Canada

Naturalist, whale watching guide amazed by humpback whaling after killer whales in the Salish Sea

A scientist who set off with a group of tourists on a whale watching tour in the Salish Sea was thrilled by a rare sight last Tuesday – a humpback whale follows and then faces a pod of killer whales.

American naturalist Olivia Esqueda witnessed the Georgia Strait conflict and said she had never seen anything like it.

“The humpback whale was somehow dragging behind them,” she said. “Suddenly we saw the next surface with a hunchback right in the middle of all the killer whales.”

For her, the experience of a whale watching trip from Washington Harbor to Washington is something she will never forget.

“Something is happening before us that has not been seen before,” she told CHEK News. “It’s hard not to be like a kid at Disneyworld.”

It all happened aboard a whale watching boat on the San Juan Safaris off the coast of Vancouver Island.

WATCH The meeting of a humpback whale with Salish Seas killer whales excites the spectators

The meeting of a humpback whale with Salish Seas killer whales excites the spectators

A scientist with a group of tourists on a whale watching tour at sea Salish was thrilled by a rare sight on April 12 – a humpback whale that appears to be harassing a pod of transitional killer whales. Katie Doherty / CHEK News. 1:00 p.m.

The incident is not the only recent conflict off the coast of British Columbia between killer whales and humpback whales. On March 9, a Tofino whale tour operator filmed the opposite and more common scenario in which a pod of transitional killer whales – also known as Big Killer Whales – attacked a young humpback whale.

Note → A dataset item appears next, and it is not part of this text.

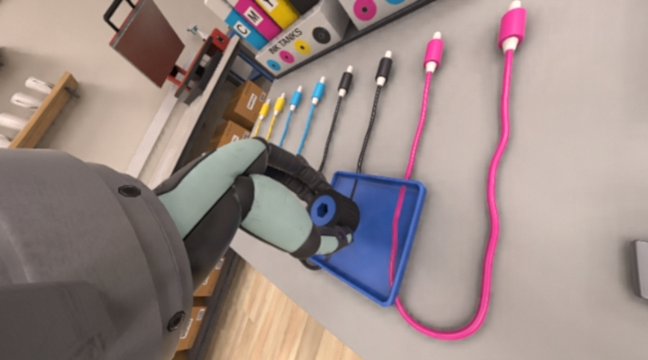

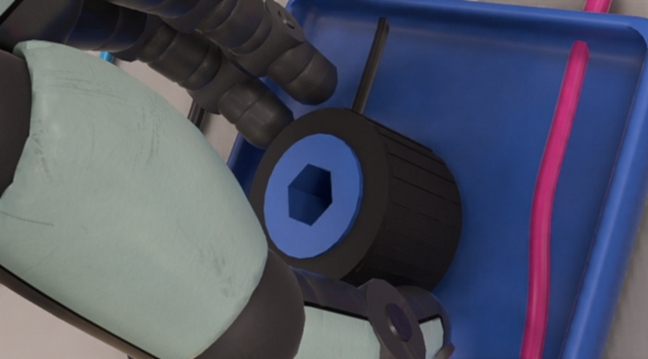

Filming such encounters in the wild is unusual, experienced whale observers have agreed.

“Without exaggeration, I’ve never seen this before,” said San Juan boat captain Brian Goodtremont in a video taken by Esqueda during the meeting. “I’ve been doing this for 22 years.”

Victoria’s whale watching leader Mark Maleson, skipper of Prince of Whales Whale Watching, agreed.

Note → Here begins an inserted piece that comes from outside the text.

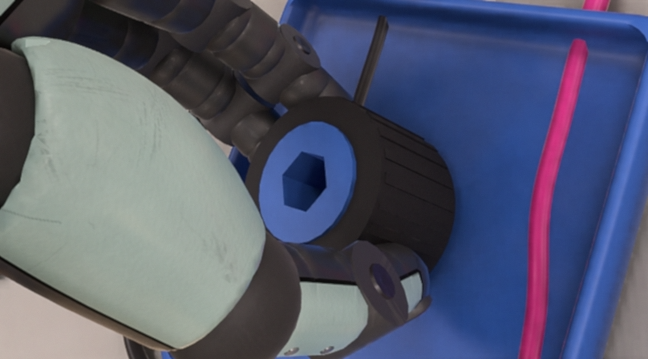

A pod of a transitional killer whale, also known as the Big Killer Whale, spotted an out-of-frame humpback whale on April 12 in the Salish Sea off Vancouver Island. (Ellie Sawyer / Maya’s Legacy Tours)

He said the particular humpback whale was known to whale watchers and believed that the scars on the whale’s fin were probably from an earlier conflict with killer whales at an early age.

“When he was in his first year, he had a close conversation,” he told CHEK News. “It would have happened when he was with his mother.”

Marine tensions between the two species have been widely reported, according to a 2016 study by National Marine Fisheries Service researcher Robert Pittman.

He reviewed more than 100 similar conflicts reported by scientists, nearly six of which were started from one or more backs, often what he calls “mobbing behavior” to save other marine mammals that killer whales are trying to to hunt.